Corliss Group Online Financial Mag - Hong Kong's top ranking for economic freedom feels... - 1 views

Corliss Group Online Financial Mag Hong Kong's top ranking for economic freedom feels a good laugh
started by Gerald Hussen on 28 Jan 14 no follow-up yet
  • Gerald Hussen
     
    Did the Heritage Foundation ever send its experts into the streets of Hong Kong to meet ordinary people and ask them how free the city's economy has become in recent years?
    The right-wing US think tank ranked Hong Kong the world's freest economy for the 20th consecutive year last week, but many expatriates and locals in the city are taking the survey result as a bit of a joke.

    There are a tonne of examples we could use to tell the Heritage Foundation the real story of Hong Kong's so-called "free economy".
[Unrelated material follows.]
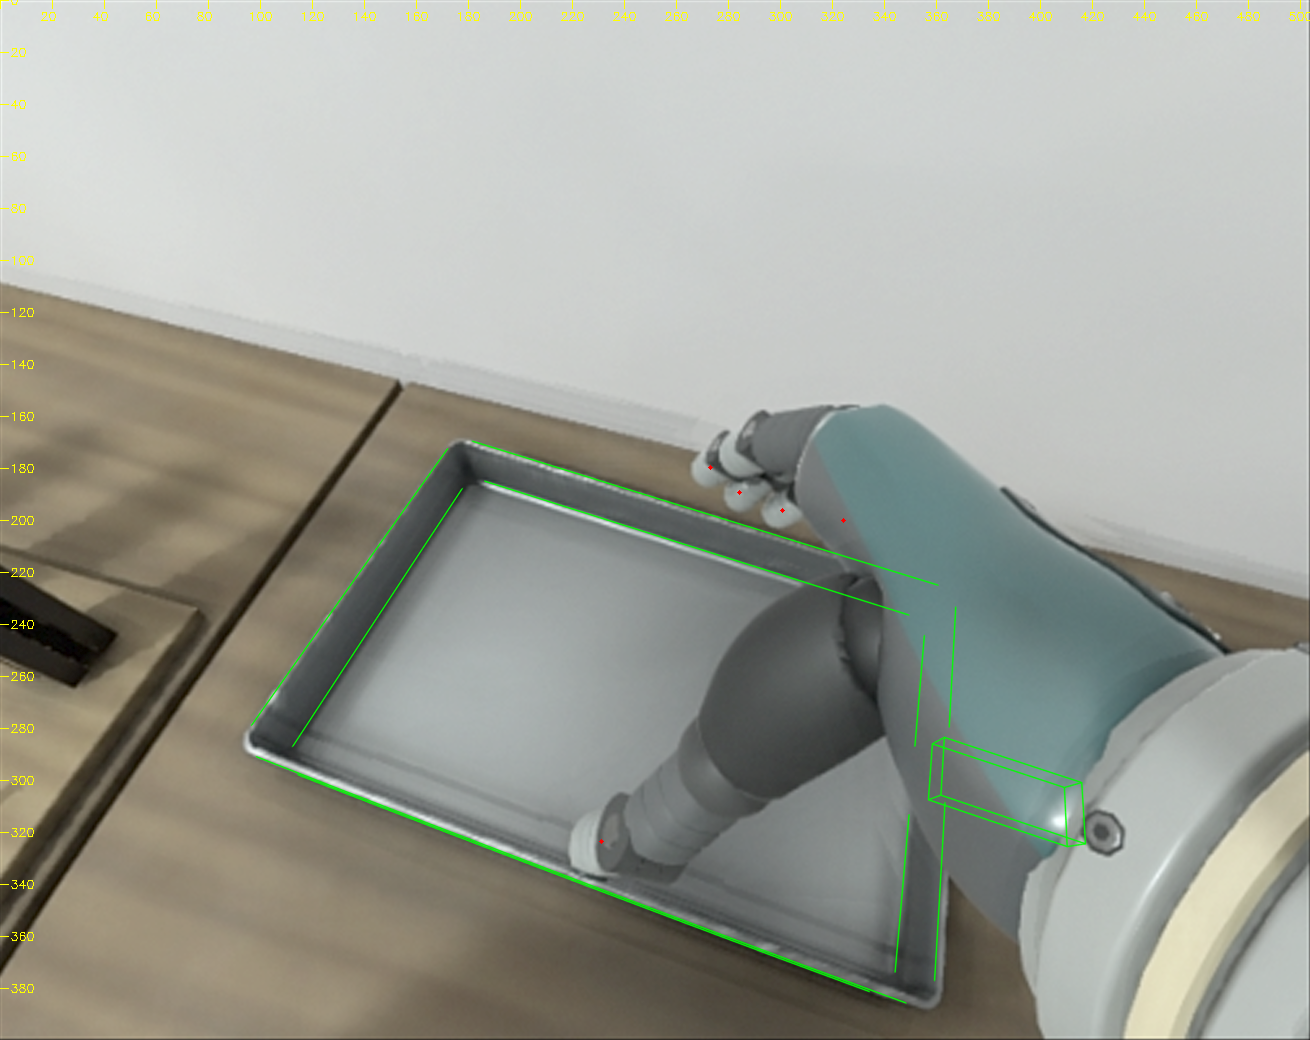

    The government has tightened its control on many sectors, from the old-fashioned property business to broadcasting services in the digital era.

    Chief Executive Leung Chun-ying's stance on Hong Kong Television Network's free-to-air licence saga is a sign of how things have changed in a society that had been proud of its economic freedom for years.

    In Hong Kong, Leung effectively said, the Executive Council led by the chief executive has the ultimate say on a lot of things, and we don't need to explain everything in detail to you. In other words, listen to us rather than the public or market demand.

    In the property business, the interests of developers, buyers and sellers have been significantly affected by the government's new tax policies.

    At a recent business forum, Shan Weijian, a professor-turned-private-equity-tycoon, asked the government: "Regarding the new 'hot policy' on properties, does New York or London have such policies? New York and London are both financial centres [that need] to attract talent, too. Their attitude is very open."

    The "hot policy" mentioned by Shan, an influential businessman on Wall Street and the mainland, refers to the additional tax non-permanent residents of Hong Kong must pay when buying a property in the city. The measure is widely considered as a move by Leung to boost his popularity.

    A few days after the Heritage Foundation released its global ranking, the Economist group's advisory service unit for senior corporate executives issued a warning on the outlook for Hong Kong's business. It said the city was "at serious risk of losing its position as a pivotal business centre in Asia".

    Meanwhile, the mainland was becoming a standalone business region for many multinationals, the Economist survey found.

    Yes, Hong Kong is still the regional headquarters of many Fortune 500 firms, but the growth trend looks weak.

    Pressure and competition for Hong Kong is coming not just from the north. The Heritage Foundation noted the growing challenge from Singapore.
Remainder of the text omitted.